Iran-UK relations: 12 moments in a troubled history

  24 August 2015    Read: 1066
Iran-UK relations: 12 moments in a troubled history
by Kate Lyons
The relationship between the Islamic republic and the country it calls “Little Satan” has been fraught, encompassing an invasion, a coup, an embassy siege, economic sanctions, a fatwa and the breakdown of diplomatic ties on multiple occasions.

1941 The UK becomes fearful that Iran will join forces with Hitler owing to the strong links formed between Iran and Germany during the 1930s. The UK and Russia invade Iran and jointly occupy the country, forcing King Reza Shah to abdicate. He dies in exile in 1944 and UK troops remain in the country until 1946.

1953 Iranian prime minister, Mohammed Mossadegh, who has attracted the ire of Britain in 1950 for attempting to nationalise the British-owned Anglo-Iranian Oil Company, is ousted in a coup sponsored by UK and US intelligence services.

1979 Following the Islamic revolution, Britain closes its Tehran embassy.

1980 Iranian gunmen take over Iran’s embassy in London, taking hostage 26 people, including embassy staff, visitors and a police officer. Six days into the siege, the gunmen kill one of the hostages and throw his body out of an embassy window, prompting the SAS to storm the building, killing five of the six gunmen and rescuing all but one of the remaining hostages.

1988 The British embassy in Tehran is reopened.


A cartoon of Salman Rushdie in the Iranian newspaper Abrar asks readers to cut the head off the British writer on the 10th anniversary of the fatwa

1989-1998 In February 1989, Iran’s supreme leader, Ayatollah Ruhollah Khomeini, issues a fatwa ordering Muslims to kill Salman Rushdie for his book Satanic Verses, which Tehran declares blasphemous. The author goes into hiding and diplomatic ties with the UK are broken. In 1992, three Iranians, including two embassy staff, are booted out of the UK after an alleged plot to assassinate Rushdie is uncovered. In 1998, Tehran changes its position on Rushdie and says it no longer stands by the fatwa and would not encourage anyone else to act on it. Diplomatic relations are restored to a certain degree.
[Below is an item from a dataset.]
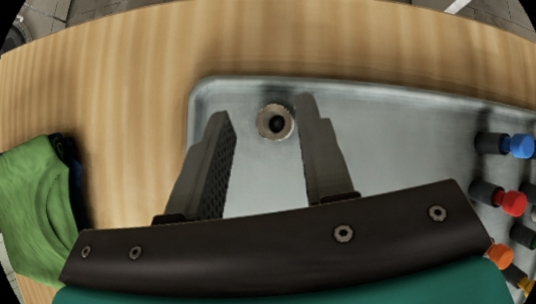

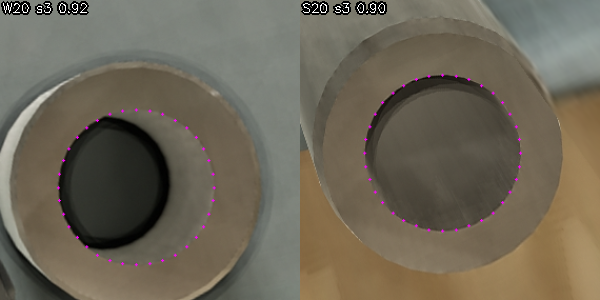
September 2001 Jack Straw becomes the first British foreign secretary to visit Iran since 1979 revolution.

2004 Tensions mount between the countries, with Iran unhappy about US and UK troops fighting near Shia holy cities in Iraq. Iranians protest outside the UK embassy in Tehran in May. In June, Iran detains eight British sailors for three days after their vessel reportedly strays into Iranian waters. The same month, the UK – along with Germany and France – drafts a resolution highly critical of Tehran’s unwillingness to cooperate with International Atomic Energy Agency (IAEA) inspectors over Iran’s nuclear programme.

June 2009 President Mahmoud Ahmadinejad is re-elected. The opposition claims electoral fraud and there are mass protests across Iran. The country’s supreme leader, Ayatollaah Ali Khamenei, says the unrest was encouraged by “arrogant powers” in the west and singled out Britain as the “most evil of those powers”.
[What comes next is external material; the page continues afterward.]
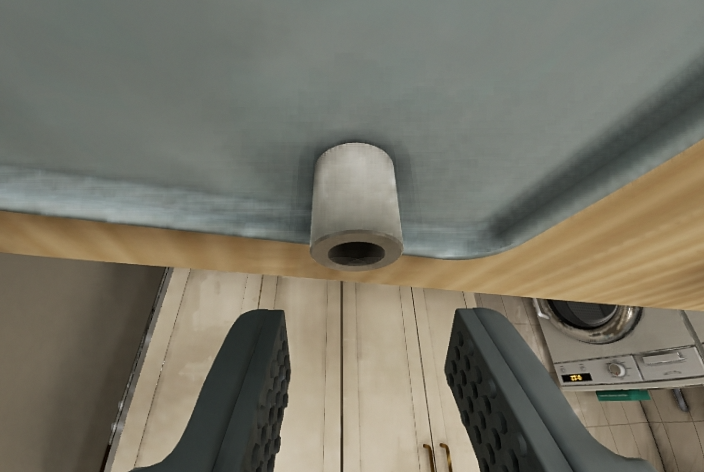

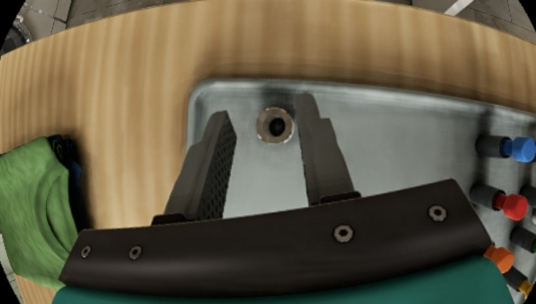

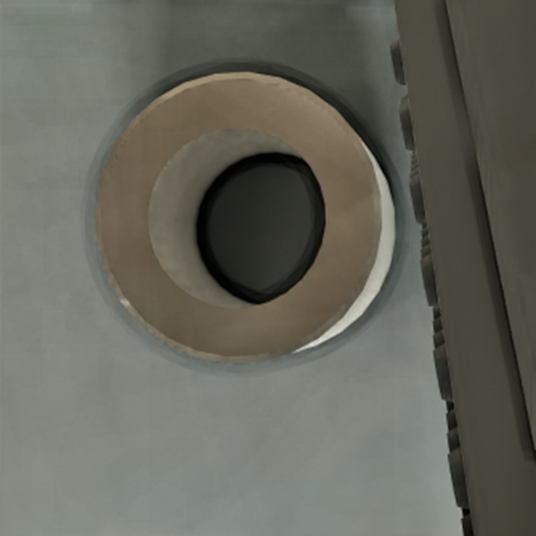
December 2009: Mahmoud Ahmadinejad waves to wellwishers from his car in Isfahan, south of Tehran

November 2011 After a report by the IAEA about Iran’s nuclear programme, the UK announces sanctions against the country and breaks off relations with its banks. On 27 November the Iranian parliament votes for the British ambassador to Iran to be expelled from the country. Two days later, protesters attack the UK embassy in Tehran. The UK government describes the incident, in which buildings were burned, petrol bombs and stones were thrown and the offices were ransacked, as “outrageous” and claims that the protesters have the backing of the Iranian government. The UK government orders all Iranian diplomats to leave Britain within 48 hours.

14 July 2015 After years of negotiations and sanctions, Iran reaches a deal in about its nuclear capacity with the US, UK, France, Germany, Russia and China. Iran promises to dismantle a considerable amount of its nuclear infrastructure, in exchange for sanctions being lifted. The deal, reach in Vienna, is helped by the election in June 2013 of Hassan Rouhani, who is thought to be a more moderate president than Ahmadinejad. After Rouhani’s election, the then UK foreign secretary, William Hague, says time has come to reopen the British embassy in Tehran.

August 2015 The British embassy in Tehran is reopened and the foreign secretary, Philip Hammond, visits along with a delegation of UK business leaders.